Они давно перестали быть семьей. Точек их соприкосновения становилось все меньше, пока однажды не стало совсем. Ей незачем было ехать туда. Незачем было подниматься на высокий холм, где город хоронил своих жителей, и стоять, сгорбившись, среди черных зонтов. Свете просто хотелось, чтобы матери не было холодно, когда гроб с ее телом опустится на дно ямы. И чтобы она не колотила руками изнутри, когда сверху посыплется земля. В день, когда поступила телеграмма, Света снова сорвалась, и Максу пришлось искать ее по барам, чтобы отвезти домой. Они снимали жилье в угрюмой многоэтажке, расчерченной сотней бетонных клеток. И оба называли это место домом, хотя домом им оно так и не стало.
– Дом там, где мы оставляем свое сердце, милая, – сказала ей женщина у билетной кассы, заметив растерянность молодой девушки.
– Да, конечно, – ответила Света, сунув билет в карман.
Дом там, где сердце. И пускай в тех краях постоянно холодно и сердце сжимается от ужаса – именно там твой дом.
Поезд отбыл с гудком. Плацкарт оказался душным и громким. Внутри, будто океанские течения, плыли запахи курева, завернутой в фольгу еды и едкого людского пота вперемешку с алкоголем. А за окнами под стук колес проносились заснеженные поля, заросшие жухлой полынью. И, словно мертвые дети, стояли, накренившись, потемневшие деревянные столбы, связанные пуповиной проводов.
Света легла на верхнюю боковушку и укуталась в одеяло. Впереди был долгий путь, и вскоре она открыла первую бутылку – пила не поднимаясь, молча уставившись в пыльное окно.
***
Ее разбудила проводница – поезд прибыл раньше расписания. Вагон опустел и притих – мало, кто из людей ехал так далеко.
– Стоим недолго, – сказала проводница, глядя на пустынный перрон за окошком, и скривила намалеванные яркой помадой губы.
– Спасибо, – Света слезла с верхней полки и заспешила к выходу.
– Девушка!? – окликнула ее проводница. – А вещи?
Светлана пожала плечами и выскочила в заснеженное утро. С собой в эту поездку она не взяла ничего, кроме оставшейся в кошельке наличности.

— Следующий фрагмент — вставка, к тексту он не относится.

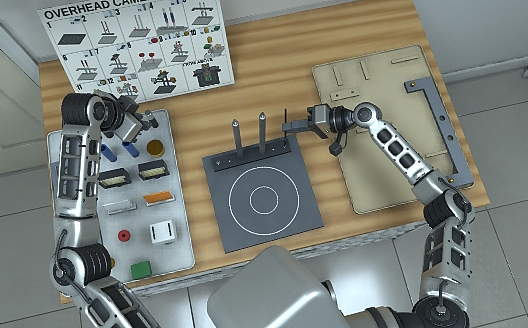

У вокзала крутились таксисты – заспанные мужики в потертых кожанках. Она села к тому, у которого на автомобиле красовались шашечки. На заднее сидение, намереваясь подремать.
– Октябрьская, дом двенадцать.
Таксист смотрел на нее в зеркало над приборной панелью – глаза, жесткая щетка усов. Не лицо – так, нарезка, куски.
– Двести.
Она протянула ему две помятые сотни. Закрыла глаза.
«Все, что происходит сейчас, это дурной сон», – подумала Света. Ей вспомнились желтые глаза в темноте и звериный оскал. И она машинально схватилась за шею. Вспомнила жаркую кузницу и тень здоровяка с кувалдой наперевес.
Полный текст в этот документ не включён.